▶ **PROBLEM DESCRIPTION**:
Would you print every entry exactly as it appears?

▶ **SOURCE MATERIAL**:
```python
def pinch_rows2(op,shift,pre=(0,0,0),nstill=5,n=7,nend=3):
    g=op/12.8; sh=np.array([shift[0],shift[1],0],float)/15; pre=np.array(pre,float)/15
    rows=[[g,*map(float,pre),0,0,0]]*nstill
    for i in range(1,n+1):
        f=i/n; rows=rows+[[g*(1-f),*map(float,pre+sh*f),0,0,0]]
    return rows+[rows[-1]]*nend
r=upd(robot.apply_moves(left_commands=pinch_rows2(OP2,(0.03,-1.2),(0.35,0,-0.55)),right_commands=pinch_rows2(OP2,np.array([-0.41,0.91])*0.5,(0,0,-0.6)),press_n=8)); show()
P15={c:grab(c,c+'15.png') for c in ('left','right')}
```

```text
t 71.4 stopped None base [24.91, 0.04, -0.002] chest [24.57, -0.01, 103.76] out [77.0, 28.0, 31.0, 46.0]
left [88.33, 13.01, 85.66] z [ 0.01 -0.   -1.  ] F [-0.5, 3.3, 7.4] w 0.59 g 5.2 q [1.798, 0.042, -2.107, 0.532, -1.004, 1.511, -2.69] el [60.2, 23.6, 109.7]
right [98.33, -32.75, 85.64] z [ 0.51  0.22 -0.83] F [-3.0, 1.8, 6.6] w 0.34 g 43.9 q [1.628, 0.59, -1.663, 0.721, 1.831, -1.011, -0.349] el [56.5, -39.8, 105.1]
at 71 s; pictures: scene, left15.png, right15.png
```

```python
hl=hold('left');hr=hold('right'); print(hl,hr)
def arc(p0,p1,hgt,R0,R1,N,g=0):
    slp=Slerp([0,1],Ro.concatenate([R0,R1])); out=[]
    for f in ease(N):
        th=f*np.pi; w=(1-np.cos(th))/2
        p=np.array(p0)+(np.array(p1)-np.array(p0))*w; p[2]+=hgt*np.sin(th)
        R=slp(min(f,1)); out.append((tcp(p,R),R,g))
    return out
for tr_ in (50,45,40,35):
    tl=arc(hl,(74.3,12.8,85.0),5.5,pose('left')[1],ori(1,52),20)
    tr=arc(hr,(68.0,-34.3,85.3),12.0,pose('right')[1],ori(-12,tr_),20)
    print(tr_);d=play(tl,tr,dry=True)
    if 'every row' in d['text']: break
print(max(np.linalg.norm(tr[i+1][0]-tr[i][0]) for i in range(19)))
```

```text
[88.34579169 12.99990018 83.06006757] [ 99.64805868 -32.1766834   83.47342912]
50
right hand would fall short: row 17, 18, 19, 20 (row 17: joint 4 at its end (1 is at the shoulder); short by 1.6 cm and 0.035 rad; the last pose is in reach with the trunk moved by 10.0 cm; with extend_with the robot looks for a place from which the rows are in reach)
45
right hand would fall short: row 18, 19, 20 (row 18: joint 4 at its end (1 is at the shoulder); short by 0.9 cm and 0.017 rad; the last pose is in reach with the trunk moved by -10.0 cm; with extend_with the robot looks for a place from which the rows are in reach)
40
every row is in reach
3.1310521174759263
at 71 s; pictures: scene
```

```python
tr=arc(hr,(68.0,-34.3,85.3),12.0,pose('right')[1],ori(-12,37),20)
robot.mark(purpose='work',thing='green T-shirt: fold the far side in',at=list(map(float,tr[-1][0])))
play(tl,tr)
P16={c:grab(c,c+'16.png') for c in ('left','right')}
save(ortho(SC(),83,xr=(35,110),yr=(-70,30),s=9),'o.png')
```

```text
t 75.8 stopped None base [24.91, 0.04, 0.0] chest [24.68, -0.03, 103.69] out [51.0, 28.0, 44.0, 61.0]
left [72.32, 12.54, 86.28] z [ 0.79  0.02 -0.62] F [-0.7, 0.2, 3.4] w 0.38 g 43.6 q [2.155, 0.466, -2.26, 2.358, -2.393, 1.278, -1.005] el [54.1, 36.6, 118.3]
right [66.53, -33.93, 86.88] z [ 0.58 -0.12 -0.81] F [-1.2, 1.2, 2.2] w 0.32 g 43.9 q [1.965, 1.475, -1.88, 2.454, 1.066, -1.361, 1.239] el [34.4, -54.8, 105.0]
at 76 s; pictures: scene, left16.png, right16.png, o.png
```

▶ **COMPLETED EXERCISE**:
```python
def pinch_rows2(op,shift,pre=(0,0,0),nstill=5,n=7,nend=3):
    g=op/12.8; sh=np.array([shift[0],shift[1],0],float)/15; pre=np.array(pre,float)/15
    rows=[[g,*map(float,pre),0,0,0]]*nstill
    for i in range(1,n+1):
        f=i/n; rows=rows+[[g*(1-f),*map(float,pre+sh*f),0,0,0]]
    return rows+[rows[-1]]*nend
r=upd(robot.apply_moves(left_commands=pinch_rows2(OP2,(0.03,-1.2),(0.35,0,-0.55)),right_commands=pinch_rows2(OP2,np.array([-0.41,0.91])*0.5,(0,0,-0.6)),press_n=8)); show()
P15={c:grab(c,c+'15.png') for c in ('left','right')}
```

```text
t 71.4 stopped None base [24.91, 0.04, -0.002] chest [24.57, -0.01, 103.76] out [77.0, 28.0, 31.0, 46.0]
left [88.33, 13.01, 85.66] z [ 0.01 -0.   -1.  ] F [-0.5, 3.3, 7.4] w 0.59 g 5.2 q [1.798, 0.042, -2.107, 0.532, -1.004, 1.511, -2.69] el [60.2, 23.6, 109.7]
right [98.33, -32.75, 85.64] z [ 0.51  0.22 -0.83] F [-3.0, 1.8, 6.6] w 0.34 g 43.9 q [1.628, 0.59, -1.663, 0.721, 1.831, -1.011, -0.349] el [56.5, -39.8, 105.1]
at 71 s; pictures: scene, left15.png, right15.png
```

```python
hl=hold('left');hr=hold('right'); print(hl,hr)
def arc(p0,p1,hgt,R0,R1,N,g=0):
    slp=Slerp([0,1],Ro.concatenate([R0,R1])); out=[]
    for f in ease(N):
        th=f*np.pi; w=(1-np.cos(th))/2
        p=np.array(p0)+(np.array(p1)-np.array(p0))*w; p[2]+=hgt*np.sin(th)
        R=slp(min(f,1)); out.append((tcp(p,R),R,g))
    return out
for tr_ in (50,45,40,35):
    tl=arc(hl,(74.3,12.8,85.0),5.5,pose('left')[1],ori(1,52),20)
    tr=arc(hr,(68.0,-34.3,85.3),12.0,pose('right')[1],ori(-12,tr_),20)
    print(tr_);d=play(tl,tr,dry=True)
    if 'every row' in d['text']: break
print(max(np.linalg.norm(tr[i+1][0]-tr[i][0]) for i in range(19)))
```

```text
[88.34579169 12.99990018 83.06006757] [ 99.64805868 -32.1766834   83.47342912]
50
right hand would fall short: row 17, 18, 19, 20 (row 17: joint 4 at its end (1 is at the shoulder); short by 1.6 cm and 0.035 rad; the last pose is in reach with the trunk moved by 10.0 cm; with extend_with the robot looks for a place from which the rows are in reach)
45
right hand would fall short: row 18, 19, 20 (row 18: joint 4 at its end (1 is at the shoulder); short by 0.9 cm and 0.017 rad; the last pose is in reach with the trunk moved by -10.0 cm; with extend_with the robot looks for a place from which the rows are in reach)
40
every row is in reach
3.1310521174759263
at 71 s; pictures: scene
```

```python
tr=arc(hr,(68.0,-34.3,85.3),12.0,pose('right')[1],ori(-12,37),20)
robot.mark(purpose='work',thing='green T-shirt: fold the far side in',at=list(map(float,tr[-1][0])))
play(tl,tr)
P16={c:grab(c,c+'16.png') for c in ('left','right')}
save(ortho(SC(),83,xr=(35,110),yr=(-70,30),s=9),'o.png')
```

```text
t 75.8 stopped None base [24.91, 0.04, 0.0] chest [24.68, -0.03, 103.69] out [51.0, 28.0, 44.0, 61.0]
left [72.32, 12.54, 86.28] z [ 0.79  0.02 -0.62] F [-0.7, 0.2, 3.4] w 0.38 g 43.6 q [2.155, 0.466, -2.26, 2.358, -2.393, 1.278, -1.005] el [54.1, 36.6, 118.3]
right [66.53, -33.93, 86.88] z [ 0.58 -0.12 -0.81] F [-1.2, 1.2, 2.2] w 0.32 g 43.9 q [1.965, 1.475, -1.88, 2.454, 1.066, -1.361, 1.239] el [34.4, -54.8, 105.0]
at 76 s; pictures: scene, left16.png, right16.png, o.png
```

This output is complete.